The inside of the restaurant smells like any old breakfast place, but the inside was pretty big, and the waiting area was neat and well-kept. While you wait for a table, you look at the menu.

"So you're telling me that that sell more than just Texas toast here?" You ask, scanning the menu, and Bro snorts.

He decides to share a menu with you, and you get really close to him so that your arms touch when you look at the choices. You feel like an anime schoolgirl. If your kokoro could doki doki any harder you're pretty sure it would tear a hole through your chest before dropping to the ground and exploding in its landing spot.

You are an idiot, John Egbert. You are an idiot for getting excited at the fact that Bro's arm sweat is smearing against yours. It's gross in a romantic way.

It's actually not very romantic at all. Bro remembers that he came "all the way out to this shithole of a town" for French toast, and to avoid looking like an indecisive idiot, you go with waffles. Damn, do you love waffles.

A woman asks if there is anyone else in the party, and when you say no, she brings you to a table next to the window. It was like a romantic breakfast date, only the date is one sided as well as the romance part.

The sexual frustration is kicking in. Bro is staring out the window like and anime protagonist and it's so friggin' cute you- notice he is looking at you from the side of his shades.

And you're staring. You flush. Oh crap. You've gone and done it. You have turned your life into a really bad television show and it keeps getting worse.

Now, if you don't say something stupid, maybe you can-

"Enjoying the views now, Johnathan?" You wince. You can't get anything to come out of your mouth. You...

"You hair is like a brilliant flame that dances upon your head. Only blond." You are so going to hurt yourself for this.

"Thanks for the lovely words, Mr. Smooth."

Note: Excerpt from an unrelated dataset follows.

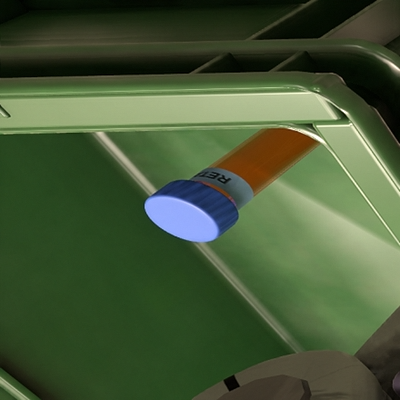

"Only the gayest of words for my dear Strider." Bro smirks at you while you bat your eyelashes. You wonder if he know that you're being 100% serious about this whole thing.

The waitress returns, ("Took long enough," Bro mumbles under his breath, and you kick him under the table.) and you order your food. She returns in a couple of minutes with water, and you down it in a few seconds.

"So," Bro says, and you look at him.

"Why don't you educate me more on these nightmares of yours." He raises his eyebrows and waits, while you sigh. You barely know what to say or how to begin.

"Well, they started when I was about thirteen. It happened one night and I couldn't sleep for a while. When I got over it, I didn't have another one until I was fourteen. They happened occasionally for the next few years. They only began to occur frequently about six months ago." Your foot is tapping very quickly and lightly, and you're staring at your hands on the table's surface.

"John, calm down," Bro says gently, and he puts his hand on top of yours. You're too busy flipping out to flip out. You let out a rather shaky breath and continue.

"The third time it happened, my dad took me to several people. A psychologist, a dream interpreter, but nothing worked. They didn't know what to do, and it was a big waste of money, and I had to deal with it. Now they come so often that I'm almost too scared to sleep." You put your forehead on he table and mumble nonsense against it. Bro doesn't seem to have anything to say, so you keep going.

"Now I don't know what to do about anything anymore." You pick your head up. Bro is running his fingers along his stubble, and it's so cute that you almost smile. The waitress brings your food, and her eyes linger on you two a little longer then they should. You two probably look like a couple.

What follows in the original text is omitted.